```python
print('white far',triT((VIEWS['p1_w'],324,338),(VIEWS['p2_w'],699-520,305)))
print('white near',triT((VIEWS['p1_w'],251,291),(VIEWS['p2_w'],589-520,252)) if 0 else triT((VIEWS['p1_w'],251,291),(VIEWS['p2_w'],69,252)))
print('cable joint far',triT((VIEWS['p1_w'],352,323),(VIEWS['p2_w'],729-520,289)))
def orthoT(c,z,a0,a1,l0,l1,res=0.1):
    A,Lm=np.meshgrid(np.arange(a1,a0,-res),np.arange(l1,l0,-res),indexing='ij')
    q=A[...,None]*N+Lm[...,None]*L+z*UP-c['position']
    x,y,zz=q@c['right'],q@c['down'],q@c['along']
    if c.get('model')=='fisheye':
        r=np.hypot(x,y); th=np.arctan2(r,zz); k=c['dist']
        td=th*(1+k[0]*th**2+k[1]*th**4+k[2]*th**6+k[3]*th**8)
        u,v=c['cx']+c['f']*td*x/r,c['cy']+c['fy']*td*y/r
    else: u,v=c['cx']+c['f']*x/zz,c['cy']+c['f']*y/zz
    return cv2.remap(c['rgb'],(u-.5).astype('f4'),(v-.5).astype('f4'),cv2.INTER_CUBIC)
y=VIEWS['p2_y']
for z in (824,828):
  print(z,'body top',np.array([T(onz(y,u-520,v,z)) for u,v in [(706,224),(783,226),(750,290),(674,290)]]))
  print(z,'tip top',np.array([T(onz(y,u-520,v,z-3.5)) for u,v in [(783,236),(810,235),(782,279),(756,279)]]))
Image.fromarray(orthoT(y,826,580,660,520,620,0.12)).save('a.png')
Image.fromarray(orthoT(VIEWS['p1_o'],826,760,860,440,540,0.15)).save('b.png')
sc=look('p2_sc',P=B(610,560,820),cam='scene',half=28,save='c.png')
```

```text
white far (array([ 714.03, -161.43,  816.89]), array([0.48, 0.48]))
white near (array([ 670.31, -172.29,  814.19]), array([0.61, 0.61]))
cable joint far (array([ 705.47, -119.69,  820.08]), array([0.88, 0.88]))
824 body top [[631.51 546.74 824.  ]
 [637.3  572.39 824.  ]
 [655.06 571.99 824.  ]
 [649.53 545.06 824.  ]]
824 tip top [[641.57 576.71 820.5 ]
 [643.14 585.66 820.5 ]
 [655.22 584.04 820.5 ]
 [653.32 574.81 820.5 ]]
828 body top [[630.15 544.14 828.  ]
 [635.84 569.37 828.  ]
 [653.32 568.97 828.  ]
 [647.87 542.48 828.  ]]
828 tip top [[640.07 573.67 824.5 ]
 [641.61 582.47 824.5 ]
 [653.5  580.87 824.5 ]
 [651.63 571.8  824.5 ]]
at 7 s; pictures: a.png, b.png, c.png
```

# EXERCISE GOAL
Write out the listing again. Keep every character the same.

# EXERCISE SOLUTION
```python
print('white far',triT((VIEWS['p1_w'],324,338),(VIEWS['p2_w'],699-520,305)))
print('white near',triT((VIEWS['p1_w'],251,291),(VIEWS['p2_w'],589-520,252)) if 0 else triT((VIEWS['p1_w'],251,291),(VIEWS['p2_w'],69,252)))
print('cable joint far',triT((VIEWS['p1_w'],352,323),(VIEWS['p2_w'],729-520,289)))
def orthoT(c,z,a0,a1,l0,l1,res=0.1):
    A,Lm=np.meshgrid(np.arange(a1,a0,-res),np.arange(l1,l0,-res),indexing='ij')
    q=A[...,None]*N+Lm[...,None]*L+z*UP-c['position']
    x,y,zz=q@c['right'],q@c['down'],q@c['along']
    if c.get('model')=='fisheye':
        r=np.hypot(x,y); th=np.arctan2(r,zz); k=c['dist']
        td=th*(1+k[0]*th**2+k[1]*th**4+k[2]*th**6+k[3]*th**8)
        u,v=c['cx']+c['f']*td*x/r,c['cy']+c['fy']*td*y/r
    else: u,v=c['cx']+c['f']*x/zz,c['cy']+c['f']*y/zz
    return cv2.remap(c['rgb'],(u-.5).astype('f4'),(v-.5).astype('f4'),cv2.INTER_CUBIC)
y=VIEWS['p2_y']
for z in (824,828):
  print(z,'body top',np.array([T(onz(y,u-520,v,z)) for u,v in [(706,224),(783,226),(750,290),(674,290)]]))
  print(z,'tip top',np.array([T(onz(y,u-520,v,z-3.5)) for u,v in [(783,236),(810,235),(782,279),(756,279)]]))
Image.fromarray(orthoT(y,826,580,660,520,620,0.12)).save('a.png')
Image.fromarray(orthoT(VIEWS['p1_o'],826,760,860,440,540,0.15)).save('b.png')
sc=look('p2_sc',P=B(610,560,820),cam='scene',half=28,save='c.png')
```

```text
white far (array([ 714.03, -161.43,  816.89]), array([0.48, 0.48]))
white near (array([ 670.31, -172.29,  814.19]), array([0.61, 0.61]))
cable joint far (array([ 705.47, -119.69,  820.08]), array([0.88, 0.88]))
824 body top [[631.51 546.74 824.  ]
 [637.3  572.39 824.  ]
 [655.06 571.99 824.  ]
 [649.53 545.06 824.  ]]
824 tip top [[641.57 576.71 820.5 ]
 [643.14 585.66 820.5 ]
 [655.22 584.04 820.5 ]
 [653.32 574.81 820.5 ]]
828 body top [[630.15 544.14 828.  ]
 [635.84 569.37 828.  ]
 [653.32 568.97 828.  ]
 [647.87 542.48 828.  ]]
828 tip top [[640.07 573.67 824.5 ]
 [641.61 582.47 824.5 ]
 [653.5  580.87 824.5 ]
 [651.63 571.8  824.5 ]]
at 7 s; pictures: a.png, b.png, c.png
```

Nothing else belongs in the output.